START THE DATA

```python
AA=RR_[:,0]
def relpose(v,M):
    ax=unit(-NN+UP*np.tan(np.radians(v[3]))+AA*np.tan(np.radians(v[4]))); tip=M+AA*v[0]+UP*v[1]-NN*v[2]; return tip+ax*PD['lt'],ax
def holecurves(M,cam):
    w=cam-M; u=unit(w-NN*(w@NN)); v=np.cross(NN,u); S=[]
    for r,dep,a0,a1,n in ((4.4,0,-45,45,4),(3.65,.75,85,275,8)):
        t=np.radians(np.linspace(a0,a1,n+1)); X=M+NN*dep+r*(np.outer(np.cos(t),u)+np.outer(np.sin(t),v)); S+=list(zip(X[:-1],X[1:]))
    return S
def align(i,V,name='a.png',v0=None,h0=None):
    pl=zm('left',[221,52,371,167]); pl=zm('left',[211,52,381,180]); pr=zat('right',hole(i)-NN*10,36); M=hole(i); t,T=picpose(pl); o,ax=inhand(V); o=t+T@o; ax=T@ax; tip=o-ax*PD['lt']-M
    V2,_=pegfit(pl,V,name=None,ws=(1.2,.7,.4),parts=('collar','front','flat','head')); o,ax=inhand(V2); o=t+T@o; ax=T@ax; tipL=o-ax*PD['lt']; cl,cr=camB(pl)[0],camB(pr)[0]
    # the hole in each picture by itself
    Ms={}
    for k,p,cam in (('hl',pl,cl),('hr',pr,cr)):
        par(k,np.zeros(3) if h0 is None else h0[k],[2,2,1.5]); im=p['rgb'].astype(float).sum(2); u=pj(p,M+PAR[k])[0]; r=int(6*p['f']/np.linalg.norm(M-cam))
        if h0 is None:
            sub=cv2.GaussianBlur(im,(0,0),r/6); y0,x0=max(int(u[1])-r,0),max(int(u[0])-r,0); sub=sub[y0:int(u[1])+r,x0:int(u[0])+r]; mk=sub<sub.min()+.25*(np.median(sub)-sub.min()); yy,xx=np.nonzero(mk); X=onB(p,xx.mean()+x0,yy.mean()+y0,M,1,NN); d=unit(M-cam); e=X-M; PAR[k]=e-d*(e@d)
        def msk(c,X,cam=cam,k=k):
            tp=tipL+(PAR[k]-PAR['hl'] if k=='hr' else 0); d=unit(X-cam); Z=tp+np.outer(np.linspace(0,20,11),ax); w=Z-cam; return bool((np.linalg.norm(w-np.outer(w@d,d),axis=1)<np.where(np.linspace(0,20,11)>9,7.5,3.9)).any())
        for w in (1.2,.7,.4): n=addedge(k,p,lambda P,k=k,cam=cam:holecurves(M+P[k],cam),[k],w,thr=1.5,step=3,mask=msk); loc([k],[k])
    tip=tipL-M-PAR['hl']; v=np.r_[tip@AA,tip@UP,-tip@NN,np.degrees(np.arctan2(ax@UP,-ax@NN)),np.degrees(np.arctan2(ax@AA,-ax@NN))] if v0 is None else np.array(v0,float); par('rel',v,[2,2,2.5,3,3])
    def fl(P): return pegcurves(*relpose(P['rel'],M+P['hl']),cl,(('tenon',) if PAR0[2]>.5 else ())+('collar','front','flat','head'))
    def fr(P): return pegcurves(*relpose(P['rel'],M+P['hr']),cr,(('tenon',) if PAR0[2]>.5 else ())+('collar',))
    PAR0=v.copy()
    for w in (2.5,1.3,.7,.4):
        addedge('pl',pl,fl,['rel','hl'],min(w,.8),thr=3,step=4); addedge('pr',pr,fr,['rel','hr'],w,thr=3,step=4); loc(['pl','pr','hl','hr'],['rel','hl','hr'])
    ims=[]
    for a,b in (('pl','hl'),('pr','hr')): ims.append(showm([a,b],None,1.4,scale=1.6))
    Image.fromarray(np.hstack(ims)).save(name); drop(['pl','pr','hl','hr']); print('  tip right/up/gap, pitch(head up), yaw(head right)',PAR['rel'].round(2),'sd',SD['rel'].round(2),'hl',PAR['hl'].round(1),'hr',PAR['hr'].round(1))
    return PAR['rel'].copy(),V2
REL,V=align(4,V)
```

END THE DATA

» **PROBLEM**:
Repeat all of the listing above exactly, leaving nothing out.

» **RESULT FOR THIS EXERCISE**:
```python
AA=RR_[:,0]
def relpose(v,M):
    ax=unit(-NN+UP*np.tan(np.radians(v[3]))+AA*np.tan(np.radians(v[4]))); tip=M+AA*v[0]+UP*v[1]-NN*v[2]; return tip+ax*PD['lt'],ax
def holecurves(M,cam):
    w=cam-M; u=unit(w-NN*(w@NN)); v=np.cross(NN,u); S=[]
    for r,dep,a0,a1,n in ((4.4,0,-45,45,4),(3.65,.75,85,275,8)):
        t=np.radians(np.linspace(a0,a1,n+1)); X=M+NN*dep+r*(np.outer(np.cos(t),u)+np.outer(np.sin(t),v)); S+=list(zip(X[:-1],X[1:]))
    return S
def align(i,V,name='a.png',v0=None,h0=None):
    pl=zm('left',[221,52,371,167]); pl=zm('left',[211,52,381,180]); pr=zat('right',hole(i)-NN*10,36); M=hole(i); t,T=picpose(pl); o,ax=inhand(V); o=t+T@o; ax=T@ax; tip=o-ax*PD['lt']-M
    V2,_=pegfit(pl,V,name=None,ws=(1.2,.7,.4),parts=('collar','front','flat','head')); o,ax=inhand(V2); o=t+T@o; ax=T@ax; tipL=o-ax*PD['lt']; cl,cr=camB(pl)[0],camB(pr)[0]
    # the hole in each picture by itself
    Ms={}
    for k,p,cam in (('hl',pl,cl),('hr',pr,cr)):
        par(k,np.zeros(3) if h0 is None else h0[k],[2,2,1.5]); im=p['rgb'].astype(float).sum(2); u=pj(p,M+PAR[k])[0]; r=int(6*p['f']/np.linalg.norm(M-cam))
        if h0 is None:
            sub=cv2.GaussianBlur(im,(0,0),r/6); y0,x0=max(int(u[1])-r,0),max(int(u[0])-r,0); sub=sub[y0:int(u[1])+r,x0:int(u[0])+r]; mk=sub<sub.min()+.25*(np.median(sub)-sub.min()); yy,xx=np.nonzero(mk); X=onB(p,xx.mean()+x0,yy.mean()+y0,M,1,NN); d=unit(M-cam); e=X-M; PAR[k]=e-d*(e@d)
        def msk(c,X,cam=cam,k=k):
            tp=tipL+(PAR[k]-PAR['hl'] if k=='hr' else 0); d=unit(X-cam); Z=tp+np.outer(np.linspace(0,20,11),ax); w=Z-cam; return bool((np.linalg.norm(w-np.outer(w@d,d),axis=1)<np.where(np.linspace(0,20,11)>9,7.5,3.9)).any())
        for w in (1.2,.7,.4): n=addedge(k,p,lambda P,k=k,cam=cam:holecurves(M+P[k],cam),[k],w,thr=1.5,step=3,mask=msk); loc([k],[k])
    tip=tipL-M-PAR['hl']; v=np.r_[tip@AA,tip@UP,-tip@NN,np.degrees(np.arctan2(ax@UP,-ax@NN)),np.degrees(np.arctan2(ax@AA,-ax@NN))] if v0 is None else np.array(v0,float); par('rel',v,[2,2,2.5,3,3])
    def fl(P): return pegcurves(*relpose(P['rel'],M+P['hl']),cl,(('tenon',) if PAR0[2]>.5 else ())+('collar','front','flat','head'))
    def fr(P): return pegcurves(*relpose(P['rel'],M+P['hr']),cr,(('tenon',) if PAR0[2]>.5 else ())+('collar',))
    PAR0=v.copy()
    for w in (2.5,1.3,.7,.4):
        addedge('pl',pl,fl,['rel','hl'],min(w,.8),thr=3,step=4); addedge('pr',pr,fr,['rel','hr'],w,thr=3,step=4); loc(['pl','pr','hl','hr'],['rel','hl','hr'])
    ims=[]
    for a,b in (('pl','hl'),('pr','hr')): ims.append(showm([a,b],None,1.4,scale=1.6))
    Image.fromarray(np.hstack(ims)).save(name); drop(['pl','pr','hl','hr']); print('  tip right/up/gap, pitch(head up), yaw(head right)',PAR['rel'].round(2),'sd',SD['rel'].round(2),'hl',PAR['hl'].round(1),'hr',PAR['hr'].round(1))
    return PAR['rel'].copy(),V2
REL,V=align(4,V)
```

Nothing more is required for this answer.